The mg vs mcg distinction reflects the fundamental difference between GHK-Cu's mechanism and that of receptor-targeted peptides. Peptides that act as receptor agonists—BPC-157, Ipamorelin, Semaglutide—produce biological effects through signal amplification: a single receptor occupancy event triggers a G protein cascade that activates thousands of downstream effector molecules. This amplification means that nanomolar receptor occupancy (achievable with microgram doses) produces measurable physiological responses. GHK-Cu does not act through a single receptor-amplification mechanism. Its gene-modulatory effects require sufficient intracellular copper-peptide complex to interact with chromatin-remodeling machinery, transcription factor binding sites, and epigenetic regulators across thousands of gene loci simultaneously. This is a stoichiometric rather than catalytic mechanism—the peptide must be present in proportion to the biological substrate it modulates, not merely above a receptor-binding threshold. Consequently, effective concentrations in cell culture and animal models are in the low-to-mid micromolar range, translating to milligram-per-kilogram doses in vivo.

How long does the blue GHK-Cu solution remain stable in the refrigerator?

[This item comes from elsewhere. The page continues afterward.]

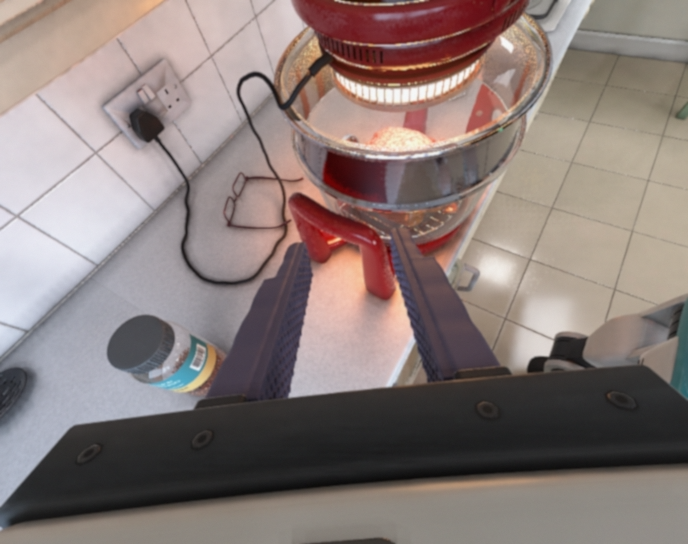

A properly reconstituted and stored GHK-Cu solution in bacteriostatic water at 2-8 degrees C will maintain its characteristic blue color and research-grade stability for 28-30 days. The benzyl alcohol preservative in BAC water prevents microbial growth throughout this window. Use the color as a proxy for copper complex integrity: vivid, uniform blue indicates intact Cu2+-GHK coordination; fading or colorless solution indicates progressive copper dissociation and should be treated as compromised. For long-duration studies requiring consistent dose preparation, prepare fresh vials every 21 days rather than relying on the full 30-day window—this provides a 9-day buffer against undetected early degradation. Time-stamp all reconstituted GHK-Cu vials and document color at each use in your research protocol.